The image of God has three components to it: relational, structural, and functional. We are created to be relational beings toward God and toward each other, and teams in sport help cultivate that communal aspect of our being; we have structural capacities that include reason, the ability to design sports and play them, and the wisdom to strategize, just as players and coaches must do; and functionally, we are called to earth-keeping and careful stewardship and management of creation, making order out of chaos. Managing a sports team is in that category. Another aspect of image bearing that relates to sport is that the cultural mandate that includes a theology and praxis of work also involves Sabbath rest. Rest, it seems to me, includes play. There isn’t a great deal of material on play in the theological tradition, but it seems to me that creatures play a great deal in this extravagant creation God has made, and maybe sports is one of the ways in which human creatures play. Karl Barth once said, “It may be that when the angels go about their task praising God, they play only Bach. I am sure, however, that when they are together en famille they play Mozart and that then too our dear Lord listens with special pleasure.”1 Might there be an analogy with sport? In his corpus, Barth speaks of applications of his doctrine of providence in delightful ways, of the creature as creator, in Christ the covenant partner of God.2 He even speaks of the creature “at play”3 in light of Sabbath, in divinely given freedom and concursus. Were it not for the “play” of sports, I may not have stayed sane in the midst of life’s pressures as a pastor and theologian. 

But is there a dark side to sports? Is there an incipient and dangerous idolatry? A proper hamartiology would say yes. The fall does not mean humans are as bad as they can be and that there is no beauty left in image bearers. It does mean that we have a complete inability to save ourselves and that every aspect of our god-like beings are prone to distortion and idolatry. Failing to find our real satisfaction in the triune God, we seek it in broken cisterns, including achievement and adulation in sport, either our own or vicariously, in that of other stars and teams. The phenomenon of competition, which seems endemic to human nature, can easily become hatred. The mob violence of soccer fans in the UK is a case in point. Controlled aggression expressed in tackling someone hard in rugby easily turns into a desire to hurt. Perhaps the peace tradition would say rugby is off limits, just as war is! Being first a peace-making advocate and then, when all efforts at peace have been exhausted, a just war advocate in the in-between time of the kingdom, I have less trouble justifying rugby when the rules are maintained. I have little patience for fighting in ice hockey, for it shows a complete lack of self-control, going beyond sport into violence. Admiration for great sports persons easily becomes insatiable idolatry and temptation toward a false vicarious identity. Desire for excellence can easily develop into the selfism that goes with making your way to the top in any sport. What can be for the glory of God can easily become vainglory. Finding our identity in sports teams we support can easily fill the void when identity is not found in Christ.

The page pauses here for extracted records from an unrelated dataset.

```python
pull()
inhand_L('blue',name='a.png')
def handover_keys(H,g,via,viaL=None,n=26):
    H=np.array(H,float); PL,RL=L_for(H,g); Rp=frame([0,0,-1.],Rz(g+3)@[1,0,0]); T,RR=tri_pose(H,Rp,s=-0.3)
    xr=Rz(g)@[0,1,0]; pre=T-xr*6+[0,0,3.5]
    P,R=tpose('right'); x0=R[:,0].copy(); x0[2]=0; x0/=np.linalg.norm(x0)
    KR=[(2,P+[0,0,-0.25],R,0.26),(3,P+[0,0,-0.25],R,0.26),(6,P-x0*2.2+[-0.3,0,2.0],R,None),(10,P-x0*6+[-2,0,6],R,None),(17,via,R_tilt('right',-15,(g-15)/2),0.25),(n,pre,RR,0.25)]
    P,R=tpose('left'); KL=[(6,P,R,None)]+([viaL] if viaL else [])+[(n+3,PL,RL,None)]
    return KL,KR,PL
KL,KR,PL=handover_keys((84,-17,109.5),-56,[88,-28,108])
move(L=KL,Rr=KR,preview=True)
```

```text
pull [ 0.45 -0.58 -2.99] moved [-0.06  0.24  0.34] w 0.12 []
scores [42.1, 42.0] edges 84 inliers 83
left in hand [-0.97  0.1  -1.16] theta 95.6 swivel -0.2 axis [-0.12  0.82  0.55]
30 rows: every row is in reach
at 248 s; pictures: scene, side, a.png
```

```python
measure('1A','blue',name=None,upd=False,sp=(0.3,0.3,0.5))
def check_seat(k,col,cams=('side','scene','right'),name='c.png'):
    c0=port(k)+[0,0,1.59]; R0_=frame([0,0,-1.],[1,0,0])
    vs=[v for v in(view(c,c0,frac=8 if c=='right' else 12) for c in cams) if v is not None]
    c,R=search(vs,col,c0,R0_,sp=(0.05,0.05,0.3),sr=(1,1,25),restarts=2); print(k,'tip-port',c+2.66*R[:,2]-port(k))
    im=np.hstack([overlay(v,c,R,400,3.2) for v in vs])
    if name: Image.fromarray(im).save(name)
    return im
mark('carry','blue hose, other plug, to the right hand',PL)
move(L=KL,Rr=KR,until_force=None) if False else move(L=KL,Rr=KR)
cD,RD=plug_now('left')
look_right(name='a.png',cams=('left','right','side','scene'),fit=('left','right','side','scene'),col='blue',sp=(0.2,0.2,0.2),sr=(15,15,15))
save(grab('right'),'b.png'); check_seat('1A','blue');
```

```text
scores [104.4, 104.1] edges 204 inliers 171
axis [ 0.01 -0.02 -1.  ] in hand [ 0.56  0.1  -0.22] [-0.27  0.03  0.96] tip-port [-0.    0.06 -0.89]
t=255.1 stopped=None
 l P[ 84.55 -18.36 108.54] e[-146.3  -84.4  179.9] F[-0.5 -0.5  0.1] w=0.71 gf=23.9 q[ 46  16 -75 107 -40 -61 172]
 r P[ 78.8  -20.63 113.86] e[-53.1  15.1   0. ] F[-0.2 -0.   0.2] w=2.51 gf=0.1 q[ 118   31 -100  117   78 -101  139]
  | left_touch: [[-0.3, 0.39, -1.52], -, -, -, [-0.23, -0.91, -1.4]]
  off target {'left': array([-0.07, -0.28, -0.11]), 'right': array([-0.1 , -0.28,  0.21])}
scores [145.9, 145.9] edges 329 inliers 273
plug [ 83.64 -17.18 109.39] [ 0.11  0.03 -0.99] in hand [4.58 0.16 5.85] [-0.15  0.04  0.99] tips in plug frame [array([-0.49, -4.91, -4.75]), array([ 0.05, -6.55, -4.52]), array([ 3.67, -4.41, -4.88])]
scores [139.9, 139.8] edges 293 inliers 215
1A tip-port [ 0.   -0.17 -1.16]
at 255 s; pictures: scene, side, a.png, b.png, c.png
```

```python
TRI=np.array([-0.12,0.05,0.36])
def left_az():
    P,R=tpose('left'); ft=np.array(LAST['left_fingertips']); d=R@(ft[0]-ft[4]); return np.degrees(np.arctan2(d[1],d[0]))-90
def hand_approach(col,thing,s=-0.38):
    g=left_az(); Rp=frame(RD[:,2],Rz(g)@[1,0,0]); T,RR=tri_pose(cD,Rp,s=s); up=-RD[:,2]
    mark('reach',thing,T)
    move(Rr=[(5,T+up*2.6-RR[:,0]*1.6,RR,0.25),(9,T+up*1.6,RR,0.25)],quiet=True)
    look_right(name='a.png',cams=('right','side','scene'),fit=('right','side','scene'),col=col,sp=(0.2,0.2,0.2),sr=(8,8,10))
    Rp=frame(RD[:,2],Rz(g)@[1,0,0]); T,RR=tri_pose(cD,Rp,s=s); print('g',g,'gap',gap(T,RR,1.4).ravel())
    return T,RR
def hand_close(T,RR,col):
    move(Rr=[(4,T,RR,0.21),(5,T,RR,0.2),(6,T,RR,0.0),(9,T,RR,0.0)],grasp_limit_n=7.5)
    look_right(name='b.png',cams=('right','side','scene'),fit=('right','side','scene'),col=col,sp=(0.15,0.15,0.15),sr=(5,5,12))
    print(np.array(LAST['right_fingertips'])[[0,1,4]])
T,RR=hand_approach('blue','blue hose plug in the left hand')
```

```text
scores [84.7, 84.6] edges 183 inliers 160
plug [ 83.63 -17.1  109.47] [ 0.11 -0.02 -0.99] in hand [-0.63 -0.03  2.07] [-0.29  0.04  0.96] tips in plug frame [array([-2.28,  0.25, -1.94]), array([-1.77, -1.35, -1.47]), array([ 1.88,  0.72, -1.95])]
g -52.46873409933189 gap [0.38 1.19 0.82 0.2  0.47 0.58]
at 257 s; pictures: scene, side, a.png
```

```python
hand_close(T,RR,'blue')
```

Virtues can be developed through sport and vices can be encouraged in sport. Have I even crossed the line sharing my sports accomplishments in this article? Is there too much identity in sports and not enough in Christ? 

Perhaps conflict is inevitable in the theology and praxis of sports. Hopefully some clear theological thinking may remove some unnecessary conflicts. I can’t wait for the parade of the cosmic, angelic, and redeemed for the Lamb of God who was slain!